"Прехорошенькая!"
Но, переступив порог ярко освещенного зала, где было уже несколько военных и штатских, она ощутила вдруг неодолимый прилив робости и растерянно оглянулась. К счастью, в тот же миг к ней подлетела Скавронская.
— А я, милочка, боялась, что ты все-таки, пожалуй, не приедешь.
И, взяв подругу под руку, она подвела ее к цесаревне.
— Очень рада, что дебют свой вы начнете именно у меня, — милостиво приветствовала ее Елизавета Петровна. — Фарватер у меня неглубокий, без всякого прибоя, но научиться плавать можно, только войдя в воду.
— Я, ваше высочество, с большим удовольствием приму на себя обязанности бадемейстера (учителя плавания), — развязно заявил тут, выступая вперед, знакомый Лили, поклонник Юлианы Менгден, Петр Иванович Шувалов, который как и старший брат его Александр Иванович, был камер-юнкером цесаревны.
Для молодых людей русского лагеря Лили, как камер-юнгфера принцессы, не существовала.

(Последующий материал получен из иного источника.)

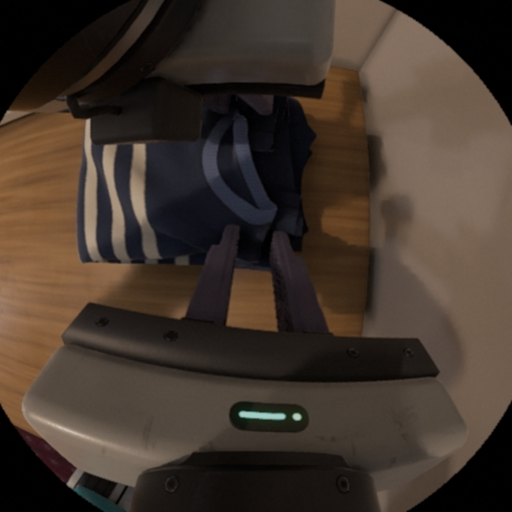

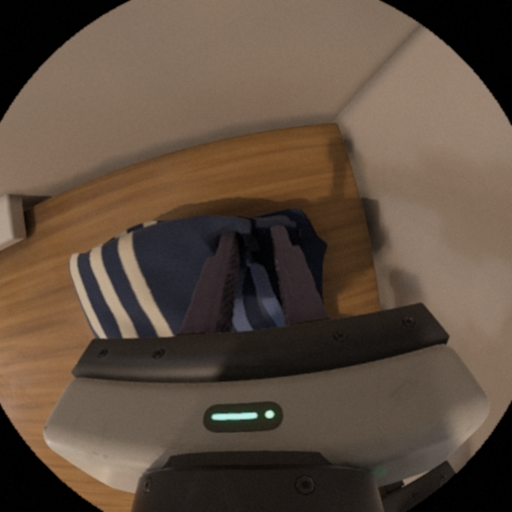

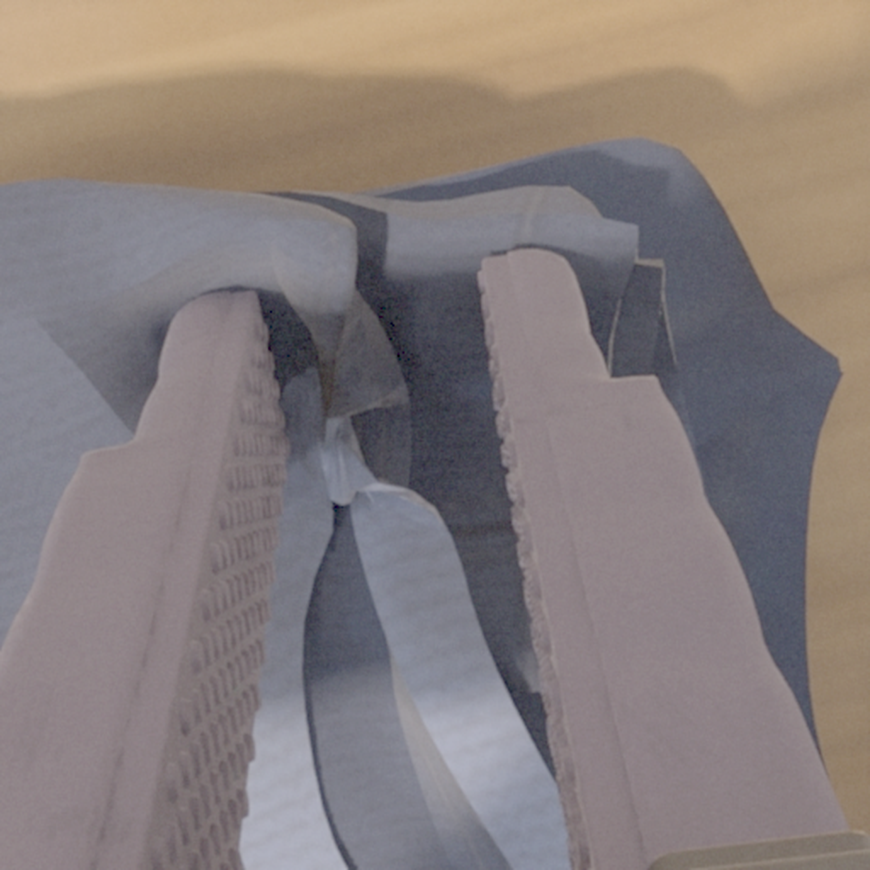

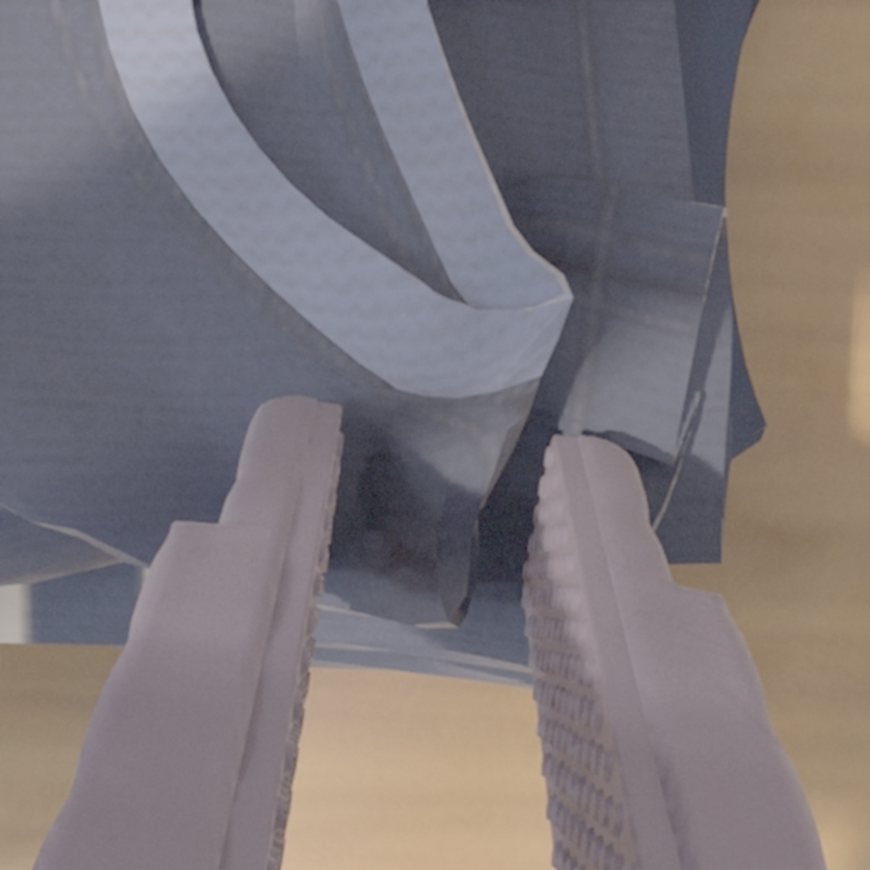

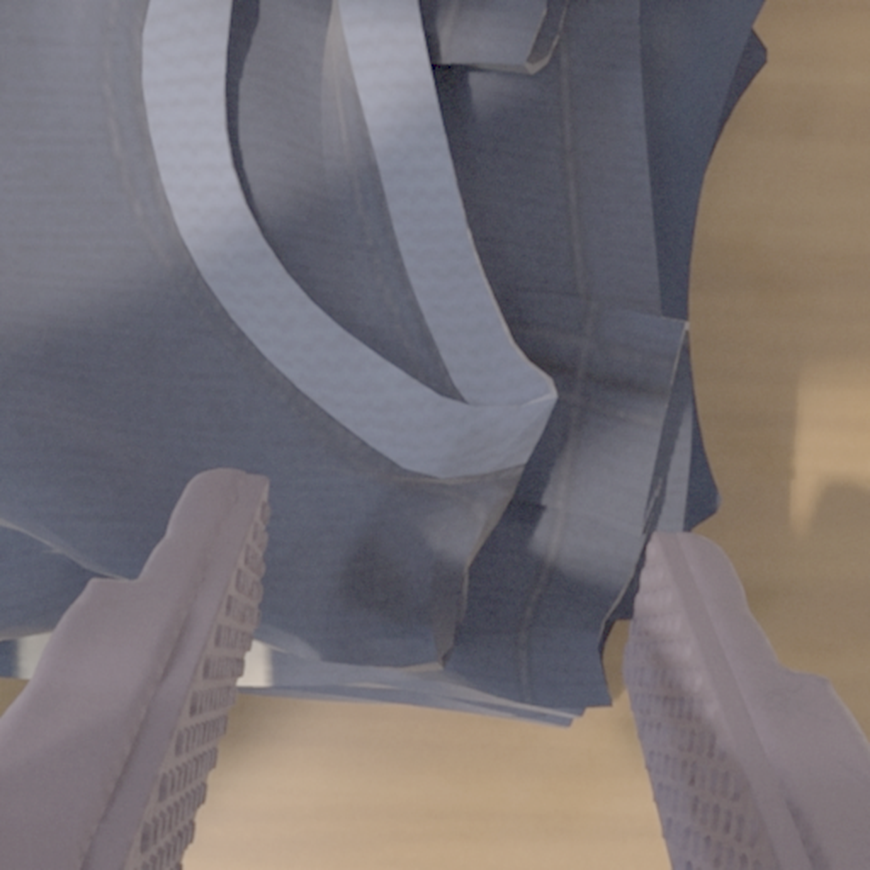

Теперь же на нее, как на фрейлину правительницы, были устремлены со всех сторон любопытные и, по-видимому, искренне восхищенные взоры, так что бедняжка не выпускала руки своей подруги и крепче к ней только прижималась.
Зал быстро наполнялся все новыми гостями. Стали разносить чай с легким печеньем. Елизавета Петровна в качестве хозяйки находила время сказать каждому несколько приятных слов. Разговор происходил большею частью на французском языке, а русская речь пересыпалась французскими bon-mots, как необходимою приправой. Лили, не совсем еще овладевшая французским языком, больше отмалчивалась и на обращаемые непосредственно к ней вопросы отделывалась лаконическими: "oui, monsieur", "non monsieur". Тем внимательнее прислушивалась она к разговору других. Чего-нибудь глубокомысленного или государственной важности искать в этой великосветской болтовне было, конечно, нечего, в лучшем случае то были занимательные столичные новости, пикантные анекдоты, а то просто набор пустых фраз, которые произносятся без всякого размышления и на которые отвечают, думая о чем-нибудь постороннем или вовсе ни о чем не думая. Но печать отменного приличия лежала на всех, и блестки светского остроумия вызывали только легкий, корректный смех.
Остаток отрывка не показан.